Pradeep. One approach is to prefix the probit command (I assume this is
where you program is crashing) with capture (eg 'capture probit foreign
weight mpg') and then add the line 'if _rc~=0 { continue }' following
the probit command. This will send your program back to the beginning
of the loop whenever the probit command fails. The only thing it won't
do is reset the counter, thus you will end up with (20-failed)
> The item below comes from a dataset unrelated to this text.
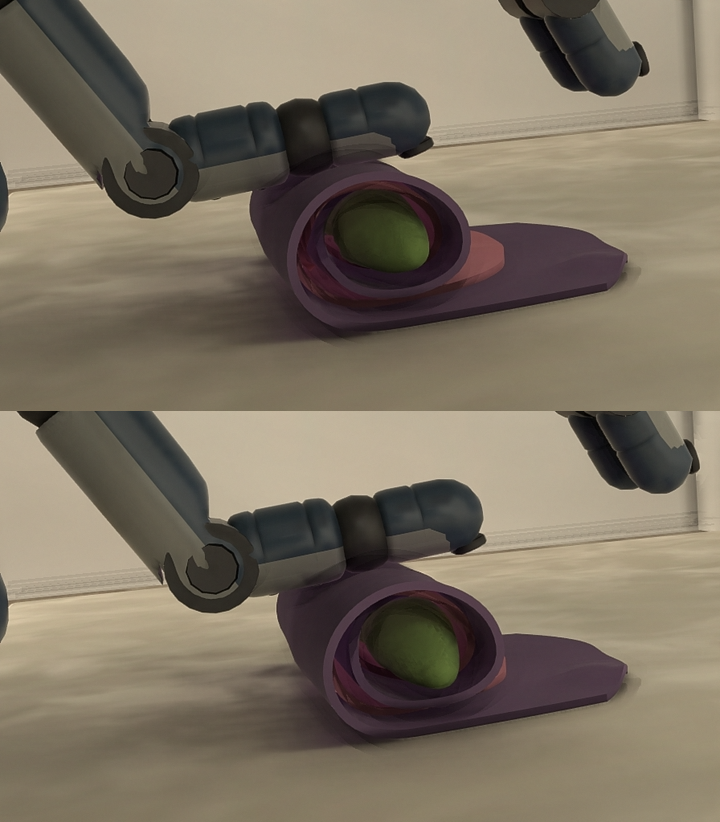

resamples. There may be some clever way to do this as well.
Hope this helps,
Steve
-----Original Message-----
From: [email protected]
[mailto:[email protected]]On Behalf Of Pradeep
Kurukulasuriya
Sent: Thursday, June 29, 2006 1:21 AM
To: [email protected]
Subject: st: resampling issue
I am trying to use a forvalues loop to resample observations and run 3
equations (for each draw): a probit followed by 2 OLS models. The
problem I
am facing is that, it works sometimes, but all the time. The reason is
when
stata selects a sample of, say 20 observations (from a set of 70), in
certain draws there are insufficient observations to run a probit and
the 2
OLS models that follow. I would like to know if someone can help me
overcome
this issue. Basically, can STATA be instructed to resample if there are
insufficient observations to run the probit AND the two conditional OLS
models and repeat X number of times?
Would be most grateful for any help. The program below recreates a
problem I
am facing.
sysuse auto, clear
tab foreign, nolabel
gen colvar = price + mpg + .2*uniform()
gen newprice= price* .2*uniform()
gen forprice=newprice if foreign==1
gen domprice=newprice if foreign==0
gen c_weight=.
gen c_mpg=.
gen c__cons=.
save test, replace
drop c_*
save auto2, replace
forvalues i = 1/20 {
drop _all
use test, clear
bsample 20
sum foreign
if r(sd)>0 {
probit foreign weight mpg
matrix b=e(b)
matrix list b
** Create macro containing list of valid regressors **
local names : colnames b
di "`names'"
foreach variabs in `names' {
replace c_`variabs'=_b[`variabs']
replace c_`variabs'=0 if c_`variabs'==.
}
/*rest of commands in your loop*/
gen xb0_`i'=c_weight*weight + c_mpg*mpg +c__cons
gen prob`i'=norm(xb0_`i')
/*estimating Inv Mills Ratio*/
gen phi0_`i'=(1/sqrt(2*_pi))*exp(-(xb0_`i'^2/2))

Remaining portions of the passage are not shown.